Charles is a 55-year-old married football coach who initially presented with a pigmented skin lesion on his right forearm. Biopsy showed an ulcerated, 3.5-mm thick nodular melanoma, which was removed via wide excision with 2.5-cm negative surgical margins. A sentinel lymph node biopsy (SLNB) performed at the time of surgery showed no metastatic disease in the 2 sentinel nodes examined.

Charles is monitored every 6 months and now, 3 years after his initial diagnosis, has a palpable axillary node under his right arm. He undergoes a complete evaluation and is otherwise healthy, with no significant comorbidities. Charles's initial workup is summarized in Table 1. Chest/abdominal/pelvic computed tomography (CT) with contrast and brain magnetic resonance imaging (MRI) with contrast are both negative for metastatic disease. A complete axillary dissection is performed, which identifies 1 positive lymph node out of 14 total nodes examined. The positive node has 10 mm of melanoma involvement.

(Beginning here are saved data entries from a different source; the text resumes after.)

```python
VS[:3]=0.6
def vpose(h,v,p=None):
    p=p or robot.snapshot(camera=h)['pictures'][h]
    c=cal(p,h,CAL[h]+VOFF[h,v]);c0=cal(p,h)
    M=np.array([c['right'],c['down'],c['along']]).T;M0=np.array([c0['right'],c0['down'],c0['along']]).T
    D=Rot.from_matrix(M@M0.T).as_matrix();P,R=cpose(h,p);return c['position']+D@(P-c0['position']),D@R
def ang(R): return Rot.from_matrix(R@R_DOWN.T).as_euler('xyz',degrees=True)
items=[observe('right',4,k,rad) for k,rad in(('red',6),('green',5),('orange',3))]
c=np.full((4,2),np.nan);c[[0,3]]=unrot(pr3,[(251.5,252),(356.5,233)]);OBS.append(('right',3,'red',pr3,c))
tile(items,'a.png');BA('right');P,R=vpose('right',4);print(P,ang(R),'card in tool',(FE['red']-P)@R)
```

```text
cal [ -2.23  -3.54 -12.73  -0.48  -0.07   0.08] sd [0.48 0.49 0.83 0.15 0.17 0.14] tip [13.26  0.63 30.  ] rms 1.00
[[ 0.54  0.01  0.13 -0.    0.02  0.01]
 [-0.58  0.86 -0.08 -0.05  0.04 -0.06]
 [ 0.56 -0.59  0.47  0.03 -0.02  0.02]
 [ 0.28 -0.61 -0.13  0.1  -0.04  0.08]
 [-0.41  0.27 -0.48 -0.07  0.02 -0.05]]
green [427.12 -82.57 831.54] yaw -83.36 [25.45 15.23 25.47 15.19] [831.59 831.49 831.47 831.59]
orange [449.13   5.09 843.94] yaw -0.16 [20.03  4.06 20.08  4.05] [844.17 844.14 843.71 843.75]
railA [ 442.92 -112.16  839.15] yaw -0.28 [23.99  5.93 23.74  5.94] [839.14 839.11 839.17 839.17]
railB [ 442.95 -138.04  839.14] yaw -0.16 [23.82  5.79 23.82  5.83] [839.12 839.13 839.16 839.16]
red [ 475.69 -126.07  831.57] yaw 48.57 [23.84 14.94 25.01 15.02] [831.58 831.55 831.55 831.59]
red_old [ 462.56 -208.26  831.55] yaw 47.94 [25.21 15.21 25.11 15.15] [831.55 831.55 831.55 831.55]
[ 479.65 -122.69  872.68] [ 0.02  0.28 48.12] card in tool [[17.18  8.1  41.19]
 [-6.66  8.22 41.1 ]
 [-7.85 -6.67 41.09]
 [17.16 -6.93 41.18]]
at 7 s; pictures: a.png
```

Table 1. Summary of Charles's Initial Workup

  • 55 years old, male
  • Height: 1.8 meters; Weight: 75 kg; BMI: 23.1
Personal and family medical history
  • Nonsmoker; no significant comorbidities
  • No prior surgeries
  • Current medications include only supplemental vitamins
  • No family history of cancer
Physical exam
  • Heart rate 70 bpm, BP 115/82
  • 1 palpable node in right axilla, no skin changes in area of initial lesion on forearm
  • ECOG PS 0
Imaging and nodal evaluation
  • CT with contrast: negative for systemic metastases
  • Contrast-enhanced brain MRI: negative
  • Completion axillary dissection: 1 of 14 nodes positive for metastatic disease (10 mm tumor involvement)
BMI = body mass index; BP = blood pressure; ECOG = Eastern Cooperative Oncology Group; PS = performance status.

Since molecular testing was not performed on the initial primary tumor, you order biomarker testing of the positive lymph node.